В тот ранний период в нем еще было столько всего… так сказать, «советского». Этим объясняется его настроение в стихотворении «В Озерном краю», восприятие «страны зубных врачей, чьи дочери выписывают вещи / из Лондона». Если ты всю жизнь имел дело с советской стоматологией и медициной, а уж тем более с советским рационом питания, то после переезда, даже в такую глушь, как Мичиган… Он наверняка заключил, что выглядит довольно непрезентабельно. Он пишет о себе: «Прячущий во рту развалины почище Парфенона». «В Озерном краю», – возможно, первое стихотворение, написанное им в эмиграции, – «1972 год» написан месяцем позже.


А вам лично казалось, что он выглядит непрезентабельно?

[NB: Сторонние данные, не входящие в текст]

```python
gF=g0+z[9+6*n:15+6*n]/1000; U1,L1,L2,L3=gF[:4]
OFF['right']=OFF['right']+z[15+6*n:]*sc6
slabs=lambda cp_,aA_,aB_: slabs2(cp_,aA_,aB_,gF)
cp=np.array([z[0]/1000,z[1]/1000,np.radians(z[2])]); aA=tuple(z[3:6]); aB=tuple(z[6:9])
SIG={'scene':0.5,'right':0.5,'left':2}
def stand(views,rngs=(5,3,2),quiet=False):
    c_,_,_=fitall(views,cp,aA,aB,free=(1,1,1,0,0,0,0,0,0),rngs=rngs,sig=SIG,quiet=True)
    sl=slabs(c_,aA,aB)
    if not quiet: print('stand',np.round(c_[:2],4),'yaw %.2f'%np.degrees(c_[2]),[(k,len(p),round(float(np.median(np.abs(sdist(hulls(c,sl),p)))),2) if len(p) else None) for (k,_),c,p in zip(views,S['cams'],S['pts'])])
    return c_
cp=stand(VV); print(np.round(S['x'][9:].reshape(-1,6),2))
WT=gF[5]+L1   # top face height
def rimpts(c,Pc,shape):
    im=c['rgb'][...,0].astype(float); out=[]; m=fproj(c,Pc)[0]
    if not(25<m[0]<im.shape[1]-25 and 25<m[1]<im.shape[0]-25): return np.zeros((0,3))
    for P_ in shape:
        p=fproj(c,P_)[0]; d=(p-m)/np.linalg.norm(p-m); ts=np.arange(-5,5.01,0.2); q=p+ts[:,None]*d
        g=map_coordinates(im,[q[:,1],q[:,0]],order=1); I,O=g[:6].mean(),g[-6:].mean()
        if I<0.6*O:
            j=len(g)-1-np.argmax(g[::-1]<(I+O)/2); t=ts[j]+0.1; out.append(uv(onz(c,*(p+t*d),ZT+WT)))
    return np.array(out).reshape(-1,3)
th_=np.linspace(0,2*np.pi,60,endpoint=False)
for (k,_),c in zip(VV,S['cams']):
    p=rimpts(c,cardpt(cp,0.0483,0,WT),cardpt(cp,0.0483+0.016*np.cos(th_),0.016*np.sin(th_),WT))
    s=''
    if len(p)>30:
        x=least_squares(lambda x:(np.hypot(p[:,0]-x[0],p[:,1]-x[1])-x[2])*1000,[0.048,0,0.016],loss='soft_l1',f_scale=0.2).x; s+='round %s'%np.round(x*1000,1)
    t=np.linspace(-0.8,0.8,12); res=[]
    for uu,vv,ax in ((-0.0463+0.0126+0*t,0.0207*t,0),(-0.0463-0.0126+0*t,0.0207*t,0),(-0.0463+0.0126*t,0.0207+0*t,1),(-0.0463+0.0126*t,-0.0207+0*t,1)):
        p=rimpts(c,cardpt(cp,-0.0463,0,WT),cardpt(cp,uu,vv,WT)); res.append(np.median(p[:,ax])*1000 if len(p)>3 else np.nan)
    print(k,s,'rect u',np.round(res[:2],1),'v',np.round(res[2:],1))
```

Если он и выглядел непрезентабельно, то не больше, чем все мы в те времена. Но это не главное. Главное, как он сам себя воспринимал. Могу предположить, что он считал себя довольно импозантным по сравнению с кругом своих петербургских ровесников, но вдруг он переносится в места, где обнаруживается, что зубы у него не в лучшем состоянии и здоровье далеко не цветущее. Должно быть, из‑за этого он почувствовал себя стариком. В стихотворении «1972 год» – заметьте, ему всего лишь тридцать два! – он пишет:

Старение! Здравствуй, мое старение!

Крови медленное струение.

И продолжает:

В полости рта не уступит кариес

Греции Древней, по меньшей мере.

Смрадно дыша и треща суставами,

пачкаю зеркало. Речь о саване

еще не идет. Но уже те самые,

кто тебя вынесет, входят в двери.

Что ж, довод веский. Мне это как-то не приходило в голову. Вы были его студенткой – казалось ли вам, что он уже старик? Сколько ему было лет, когда вы посещали его семинары?


Это было спустя несколько лет после приезда в Америку. У него было время, чтобы привести в порядок зубы.